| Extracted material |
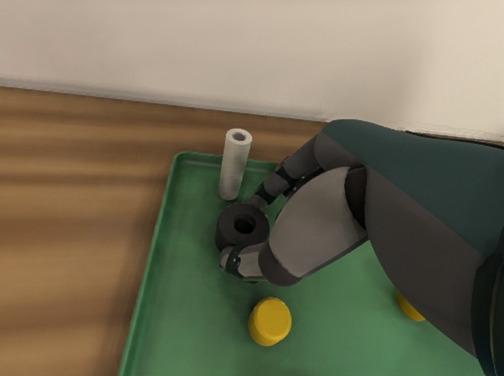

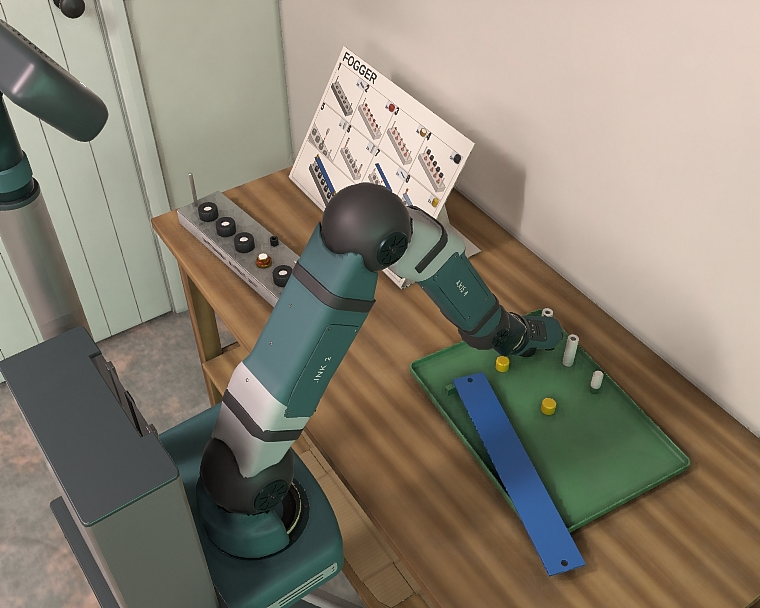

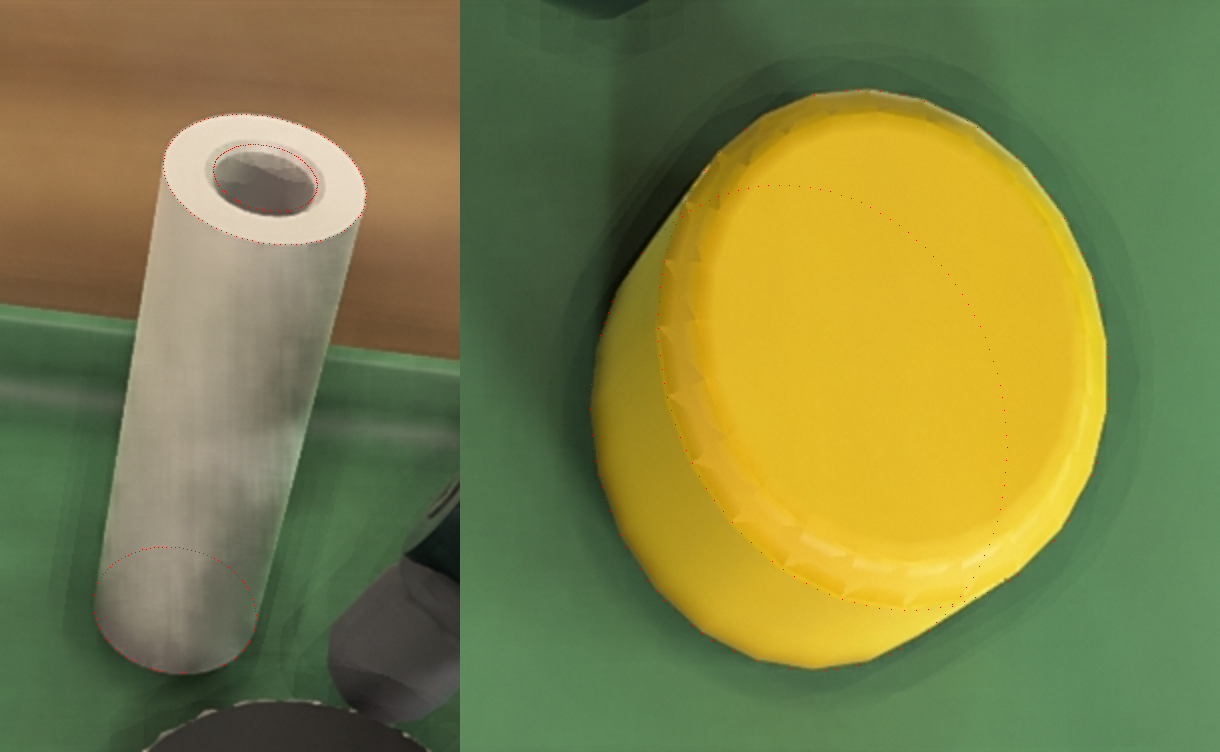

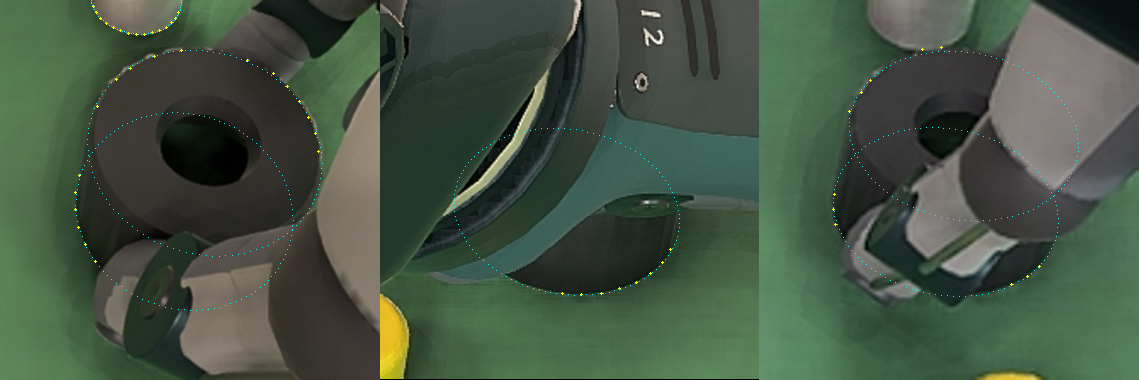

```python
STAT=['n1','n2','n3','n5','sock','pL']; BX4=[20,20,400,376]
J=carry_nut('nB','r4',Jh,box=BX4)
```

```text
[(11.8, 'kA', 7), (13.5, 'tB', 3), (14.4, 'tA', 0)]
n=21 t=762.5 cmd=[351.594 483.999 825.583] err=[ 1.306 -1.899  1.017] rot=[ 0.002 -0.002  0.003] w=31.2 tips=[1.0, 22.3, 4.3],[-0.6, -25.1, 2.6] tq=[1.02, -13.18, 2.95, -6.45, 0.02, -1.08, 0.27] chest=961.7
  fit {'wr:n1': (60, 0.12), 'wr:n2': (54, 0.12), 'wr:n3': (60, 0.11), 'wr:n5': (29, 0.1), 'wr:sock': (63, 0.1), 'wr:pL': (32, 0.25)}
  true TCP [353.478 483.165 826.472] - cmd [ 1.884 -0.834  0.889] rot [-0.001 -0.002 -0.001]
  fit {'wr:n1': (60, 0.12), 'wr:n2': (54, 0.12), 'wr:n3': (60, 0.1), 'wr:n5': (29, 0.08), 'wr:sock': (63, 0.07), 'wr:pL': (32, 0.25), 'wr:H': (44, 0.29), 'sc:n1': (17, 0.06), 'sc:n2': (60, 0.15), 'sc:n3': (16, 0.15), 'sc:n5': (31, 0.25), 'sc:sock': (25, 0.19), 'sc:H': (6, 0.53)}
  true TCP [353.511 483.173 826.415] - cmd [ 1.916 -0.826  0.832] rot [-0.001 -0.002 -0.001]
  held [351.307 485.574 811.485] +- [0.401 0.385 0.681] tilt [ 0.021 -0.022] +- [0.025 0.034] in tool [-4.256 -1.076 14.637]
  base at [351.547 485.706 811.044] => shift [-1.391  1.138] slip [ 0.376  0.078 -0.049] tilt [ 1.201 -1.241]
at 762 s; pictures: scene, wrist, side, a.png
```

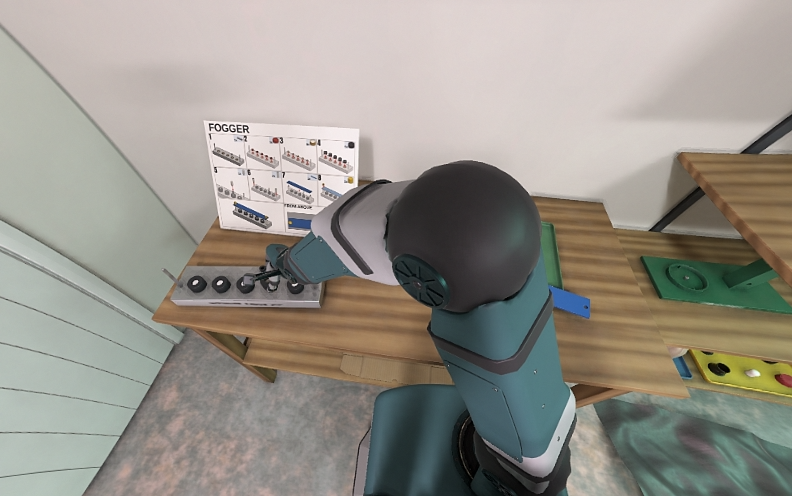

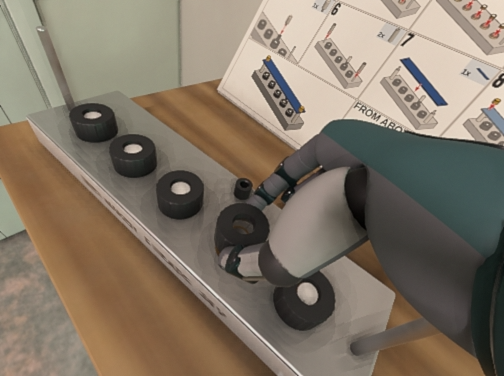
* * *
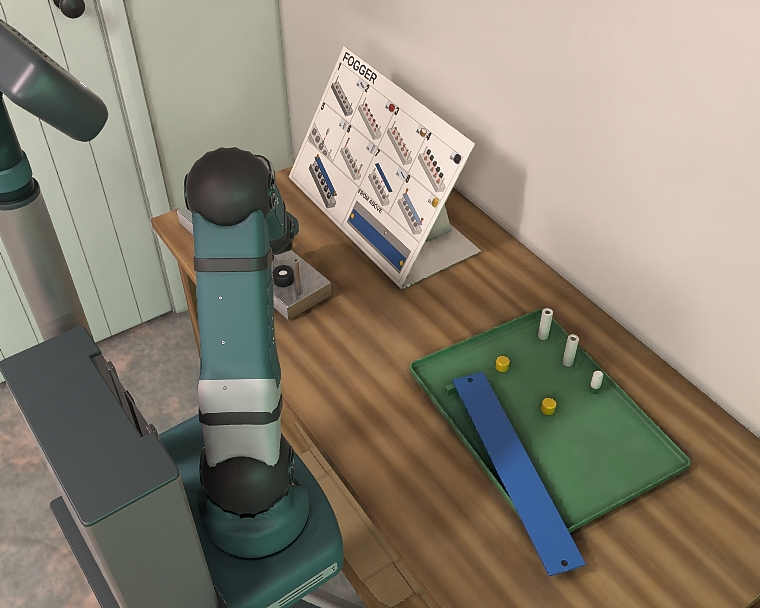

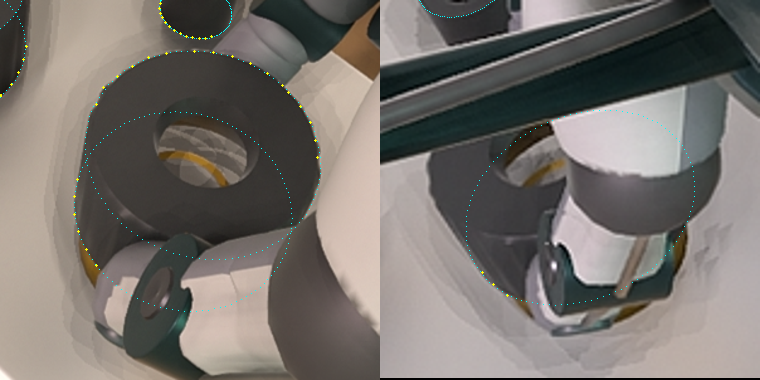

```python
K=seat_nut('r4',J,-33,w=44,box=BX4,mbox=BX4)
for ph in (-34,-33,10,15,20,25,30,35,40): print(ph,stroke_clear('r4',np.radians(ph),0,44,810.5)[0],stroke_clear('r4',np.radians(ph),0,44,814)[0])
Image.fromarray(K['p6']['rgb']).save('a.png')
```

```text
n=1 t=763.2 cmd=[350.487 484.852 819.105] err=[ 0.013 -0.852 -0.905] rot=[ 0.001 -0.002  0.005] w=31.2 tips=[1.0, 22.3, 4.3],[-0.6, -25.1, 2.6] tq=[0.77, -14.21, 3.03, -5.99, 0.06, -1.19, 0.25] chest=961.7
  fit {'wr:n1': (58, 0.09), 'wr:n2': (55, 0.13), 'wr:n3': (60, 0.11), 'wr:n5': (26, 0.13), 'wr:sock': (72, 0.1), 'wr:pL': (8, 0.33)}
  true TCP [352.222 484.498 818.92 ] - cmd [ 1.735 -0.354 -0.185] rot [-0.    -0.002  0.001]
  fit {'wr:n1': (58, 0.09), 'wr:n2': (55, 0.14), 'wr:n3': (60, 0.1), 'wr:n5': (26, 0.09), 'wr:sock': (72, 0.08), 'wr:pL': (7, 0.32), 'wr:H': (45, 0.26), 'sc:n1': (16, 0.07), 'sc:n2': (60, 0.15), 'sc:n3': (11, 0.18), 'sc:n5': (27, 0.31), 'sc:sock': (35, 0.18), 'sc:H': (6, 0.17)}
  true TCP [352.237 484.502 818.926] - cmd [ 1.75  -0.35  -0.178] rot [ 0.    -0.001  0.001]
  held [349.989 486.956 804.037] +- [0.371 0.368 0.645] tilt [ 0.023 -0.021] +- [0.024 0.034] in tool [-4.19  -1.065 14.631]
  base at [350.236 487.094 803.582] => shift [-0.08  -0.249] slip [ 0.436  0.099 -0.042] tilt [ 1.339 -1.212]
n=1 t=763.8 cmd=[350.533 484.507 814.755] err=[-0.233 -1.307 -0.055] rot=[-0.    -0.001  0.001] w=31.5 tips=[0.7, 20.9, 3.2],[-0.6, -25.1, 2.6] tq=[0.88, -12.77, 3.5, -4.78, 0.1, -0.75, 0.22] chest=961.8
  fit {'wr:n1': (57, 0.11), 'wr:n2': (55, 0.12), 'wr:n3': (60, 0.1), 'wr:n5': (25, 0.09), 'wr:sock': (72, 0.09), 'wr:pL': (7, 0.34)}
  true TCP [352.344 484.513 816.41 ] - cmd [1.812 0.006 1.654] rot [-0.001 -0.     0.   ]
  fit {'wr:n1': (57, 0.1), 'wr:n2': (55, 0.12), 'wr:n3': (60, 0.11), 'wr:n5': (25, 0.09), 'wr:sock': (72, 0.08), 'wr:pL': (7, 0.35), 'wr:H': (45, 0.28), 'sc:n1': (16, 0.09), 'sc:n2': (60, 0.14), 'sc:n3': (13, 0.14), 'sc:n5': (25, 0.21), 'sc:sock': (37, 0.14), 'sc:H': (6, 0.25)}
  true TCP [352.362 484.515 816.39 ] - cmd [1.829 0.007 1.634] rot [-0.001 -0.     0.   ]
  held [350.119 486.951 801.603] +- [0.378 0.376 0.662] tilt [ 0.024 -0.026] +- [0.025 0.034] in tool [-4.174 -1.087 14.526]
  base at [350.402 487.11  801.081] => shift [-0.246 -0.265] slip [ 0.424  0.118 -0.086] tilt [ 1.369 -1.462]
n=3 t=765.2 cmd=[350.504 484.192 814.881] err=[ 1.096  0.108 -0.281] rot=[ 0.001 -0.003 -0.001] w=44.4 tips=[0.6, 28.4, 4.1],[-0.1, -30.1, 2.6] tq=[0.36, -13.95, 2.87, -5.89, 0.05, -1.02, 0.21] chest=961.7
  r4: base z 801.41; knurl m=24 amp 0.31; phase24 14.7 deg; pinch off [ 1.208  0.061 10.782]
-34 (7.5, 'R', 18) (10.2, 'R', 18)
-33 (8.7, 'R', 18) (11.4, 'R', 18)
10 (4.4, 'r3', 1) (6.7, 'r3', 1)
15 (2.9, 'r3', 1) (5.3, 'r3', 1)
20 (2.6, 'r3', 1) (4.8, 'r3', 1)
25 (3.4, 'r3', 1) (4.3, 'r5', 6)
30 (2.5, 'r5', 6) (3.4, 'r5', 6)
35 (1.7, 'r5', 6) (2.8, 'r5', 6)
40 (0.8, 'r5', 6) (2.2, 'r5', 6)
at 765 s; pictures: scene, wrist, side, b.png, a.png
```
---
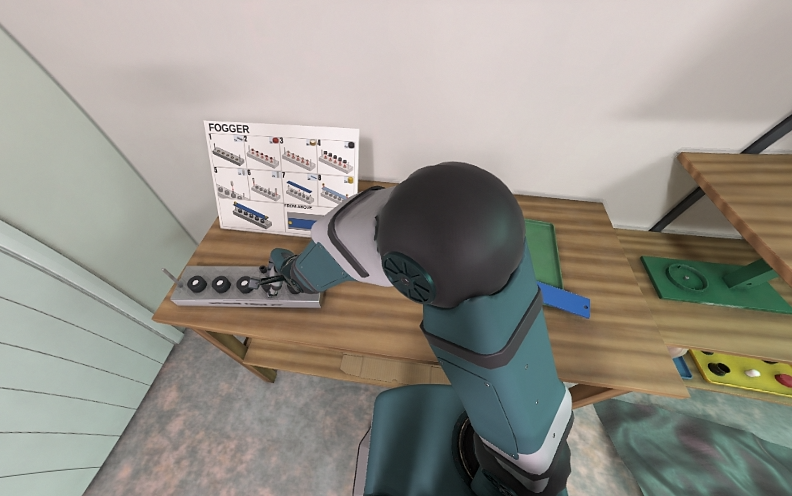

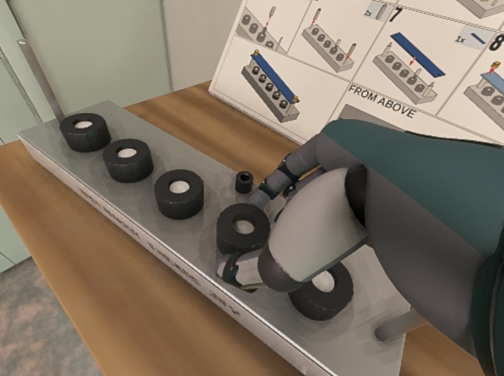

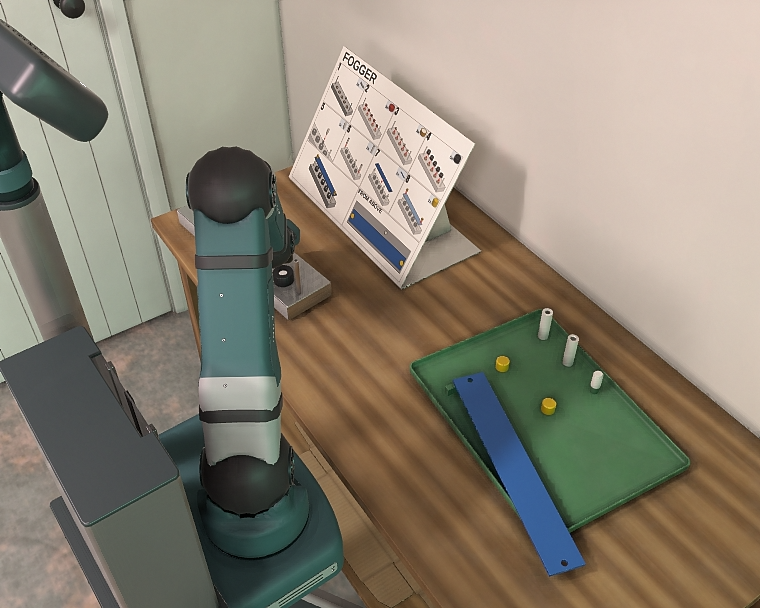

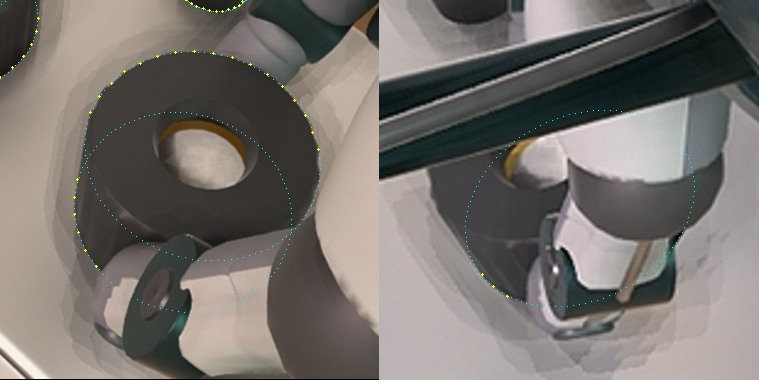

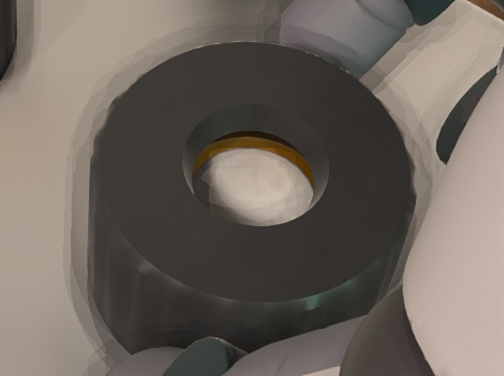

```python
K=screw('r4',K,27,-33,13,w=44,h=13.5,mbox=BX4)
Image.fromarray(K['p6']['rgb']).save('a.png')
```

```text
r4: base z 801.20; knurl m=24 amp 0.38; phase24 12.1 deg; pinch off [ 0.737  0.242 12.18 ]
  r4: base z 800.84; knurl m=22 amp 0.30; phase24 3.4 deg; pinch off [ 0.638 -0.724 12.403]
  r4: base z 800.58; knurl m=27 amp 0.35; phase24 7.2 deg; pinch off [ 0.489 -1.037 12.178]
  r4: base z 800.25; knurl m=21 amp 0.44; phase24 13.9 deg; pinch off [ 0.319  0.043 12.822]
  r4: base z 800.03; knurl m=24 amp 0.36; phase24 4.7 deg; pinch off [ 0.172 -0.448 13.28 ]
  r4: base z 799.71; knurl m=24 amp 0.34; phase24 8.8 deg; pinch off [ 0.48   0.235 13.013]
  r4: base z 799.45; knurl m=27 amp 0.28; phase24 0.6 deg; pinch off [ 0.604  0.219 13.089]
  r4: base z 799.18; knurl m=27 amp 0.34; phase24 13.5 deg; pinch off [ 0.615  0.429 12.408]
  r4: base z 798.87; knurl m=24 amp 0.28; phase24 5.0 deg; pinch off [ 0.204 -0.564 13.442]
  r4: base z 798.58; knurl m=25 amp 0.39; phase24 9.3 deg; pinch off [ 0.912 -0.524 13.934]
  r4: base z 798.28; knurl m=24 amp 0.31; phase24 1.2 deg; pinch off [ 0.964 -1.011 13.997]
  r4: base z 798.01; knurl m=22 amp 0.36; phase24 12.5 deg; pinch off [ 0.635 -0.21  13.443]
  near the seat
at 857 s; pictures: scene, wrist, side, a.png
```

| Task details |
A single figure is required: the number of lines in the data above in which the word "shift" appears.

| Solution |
3